在无数个撞上那一汪如水的目光的时刻里,她都没敢直直的看过去,只得漫不经心的擦肩而过。他们有好多时间相见,两个人却都做不到相视而言。她,是悠悠河畔的一颗鹅卵石,需等上绵绵春雨的洗礼、侬旧岁月的冲刷、加上乍暖还寒的浸润;始得初现了娉娉袅袅二月初的光泽。如今,那锋芒毕露的女子正翘首企盼着有那么一个人,懂了她的心思、诺了她的无言与多情、许她今生与来世,在春意渐浓、万物生情的时节里,执子之手,与子成说。
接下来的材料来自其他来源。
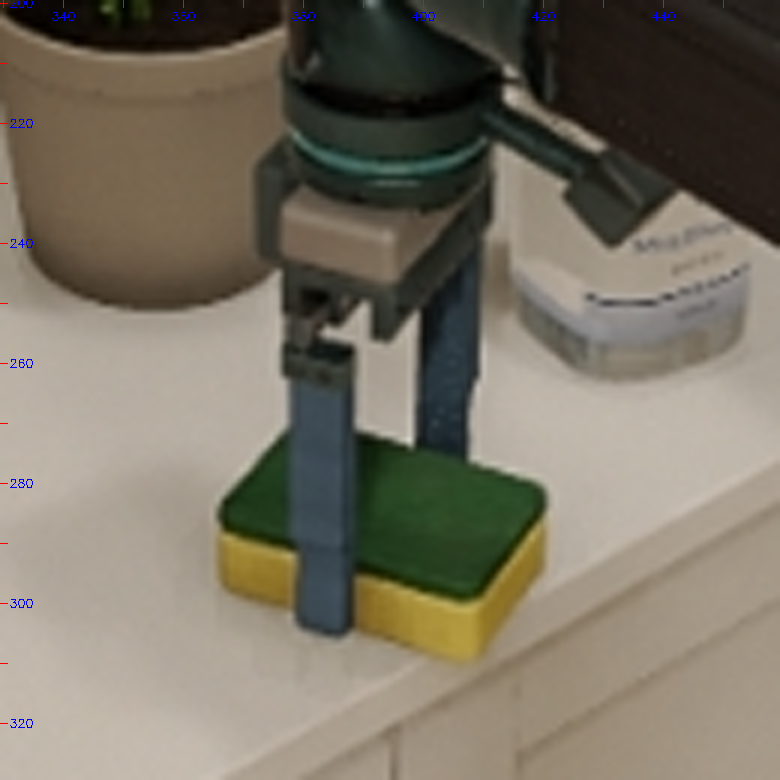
他,是远处的风景,可望不可即;是依依江南的烟柳,愁肠百结,自生自落。也曾花团锦簇,也曾花叶萧条。因那日夕阳余晖的牵引,让他留意到街尾的茶坊。桃花般的相遇,装帧出日后漫天蝶舞的回忆,所以他才会在起身离开的瞬间,留恋一场,拉扯出一条在往后的日子里欲盖弥彰的相思。他喜欢那条街的树,长得比南街的更盎然;他喜欢那条街的花,开得比北街的更艳、更香;他喜欢那条街的阳光,比东街的更明媚、温暖;他也喜欢那条街的人,比西街的人笑得更清浅、从容。他抬手、提笔、写就他们的重逢与宿命。写就他们的今生与来世。
此岸越远,彼岸越近。几年风雨,一朝梦。
又是一年江南春,古典的案台横在店的中央,窗台间,流转着淡淡的回风。她抖了抖雨水,将纸伞收好,立在窗台下。窗外,只有一种颜色,叫相忘。回廊边,桃花夭夭,有客人随即而至,她才注意到屋外的雨不见了踪迹,檐上的雨水,哒哒作响,檐下的故人,端姿自持。想了这么久,自言自语了那么些次,终于下定决心,敞开心扉,可……。那场燃烧在她心尖的大火,那段她无法言说的故事,那个她心心念念的人,那么久了。他,也清醒地想过,如莲般的女子,恰似江南的云烟,实在可贵,自己不曾扬名,不曾为她而做过什么,只得每天用尽力而为来安慰自己,不管怎样,就这一次,他已醉在与她的回忆里,压上全部的青春做筹码,勾兑出了狂歌当哭的勇气与力量,摊开手掌,阳光菲薄。我去说了,她……
她苦苦等待的甘霖,一路分花拂柳。
他痴痴找寻的背影,已在彼岸清晰。
他在许愿石上刻:但愿你,静含你美在红尘之外。
她在自己心上说:宁可我,永远只与你隔岸相望。